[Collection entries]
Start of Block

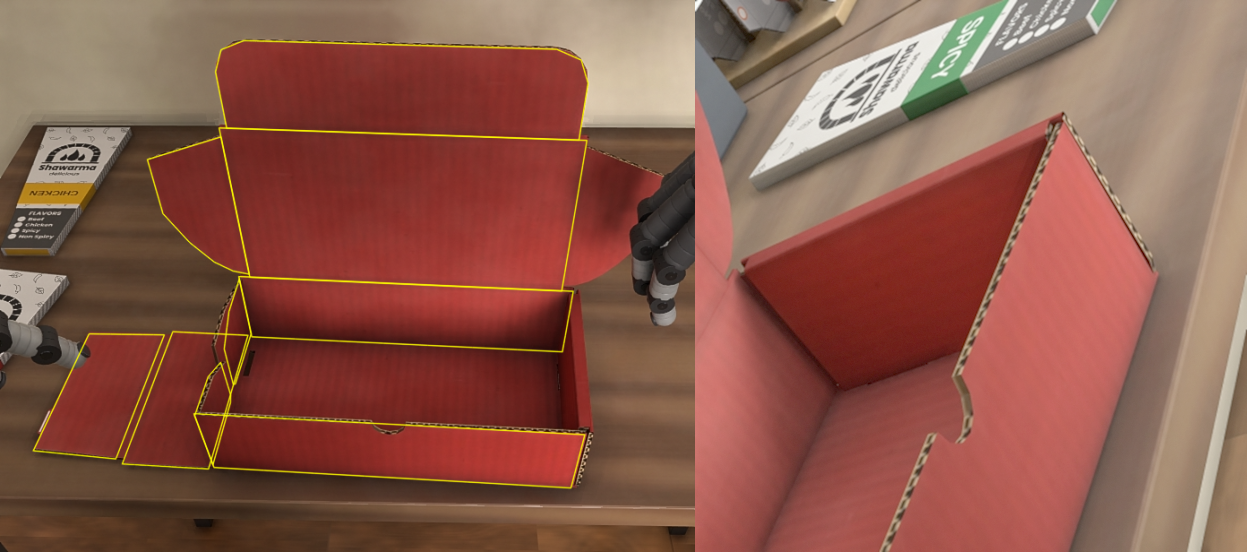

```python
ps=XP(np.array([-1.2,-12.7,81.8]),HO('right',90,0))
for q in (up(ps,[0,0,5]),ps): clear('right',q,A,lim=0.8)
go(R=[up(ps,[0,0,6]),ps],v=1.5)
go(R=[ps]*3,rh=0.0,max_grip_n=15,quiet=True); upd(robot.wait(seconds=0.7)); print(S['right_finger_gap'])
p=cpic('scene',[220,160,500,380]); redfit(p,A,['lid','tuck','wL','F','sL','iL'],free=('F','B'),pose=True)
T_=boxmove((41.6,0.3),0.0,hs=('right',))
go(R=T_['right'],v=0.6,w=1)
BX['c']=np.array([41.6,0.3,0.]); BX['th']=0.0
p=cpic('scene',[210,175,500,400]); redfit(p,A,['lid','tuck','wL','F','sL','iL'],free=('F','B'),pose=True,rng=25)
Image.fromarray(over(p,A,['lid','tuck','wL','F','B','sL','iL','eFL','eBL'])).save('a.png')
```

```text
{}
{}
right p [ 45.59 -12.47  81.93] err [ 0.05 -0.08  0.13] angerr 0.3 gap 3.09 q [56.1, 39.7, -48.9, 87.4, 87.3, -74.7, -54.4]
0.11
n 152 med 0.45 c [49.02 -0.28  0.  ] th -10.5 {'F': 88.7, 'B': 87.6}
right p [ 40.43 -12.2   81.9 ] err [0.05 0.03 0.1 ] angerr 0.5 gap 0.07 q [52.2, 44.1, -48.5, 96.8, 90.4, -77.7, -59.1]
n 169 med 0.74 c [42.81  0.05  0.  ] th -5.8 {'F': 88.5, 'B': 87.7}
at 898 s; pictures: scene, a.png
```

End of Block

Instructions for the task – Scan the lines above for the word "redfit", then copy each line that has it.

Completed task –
p=cpic('scene',[220,160,500,380]); redfit(p,A,['lid','tuck','wL','F','sL','iL'],free=('F','B'),pose=True)
p=cpic('scene',[210,175,500,400]); redfit(p,A,['lid','tuck','wL','F','sL','iL'],free=('F','B'),pose=True,rng=25)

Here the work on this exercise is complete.